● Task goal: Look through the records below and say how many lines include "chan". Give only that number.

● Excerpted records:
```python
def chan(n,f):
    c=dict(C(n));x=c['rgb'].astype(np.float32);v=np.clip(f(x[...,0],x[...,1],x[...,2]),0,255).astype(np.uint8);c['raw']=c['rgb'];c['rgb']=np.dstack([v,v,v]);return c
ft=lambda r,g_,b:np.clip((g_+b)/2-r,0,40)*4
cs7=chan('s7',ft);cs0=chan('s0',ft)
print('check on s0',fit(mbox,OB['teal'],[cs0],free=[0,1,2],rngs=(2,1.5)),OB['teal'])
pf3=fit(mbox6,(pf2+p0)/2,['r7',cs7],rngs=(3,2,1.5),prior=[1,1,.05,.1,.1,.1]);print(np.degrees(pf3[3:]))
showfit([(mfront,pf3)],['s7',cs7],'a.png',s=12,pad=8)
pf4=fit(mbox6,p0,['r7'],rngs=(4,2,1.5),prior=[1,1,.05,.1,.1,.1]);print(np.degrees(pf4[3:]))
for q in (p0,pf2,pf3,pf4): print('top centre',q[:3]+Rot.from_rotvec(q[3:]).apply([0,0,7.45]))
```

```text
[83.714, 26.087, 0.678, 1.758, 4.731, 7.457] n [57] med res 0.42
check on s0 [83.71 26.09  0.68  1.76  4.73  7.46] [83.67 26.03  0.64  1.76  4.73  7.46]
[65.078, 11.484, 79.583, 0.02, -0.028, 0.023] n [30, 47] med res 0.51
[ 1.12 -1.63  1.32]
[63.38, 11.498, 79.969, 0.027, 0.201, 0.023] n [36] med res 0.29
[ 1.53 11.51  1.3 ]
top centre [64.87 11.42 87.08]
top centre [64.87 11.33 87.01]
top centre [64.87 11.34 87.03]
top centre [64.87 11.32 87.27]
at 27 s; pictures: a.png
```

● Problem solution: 2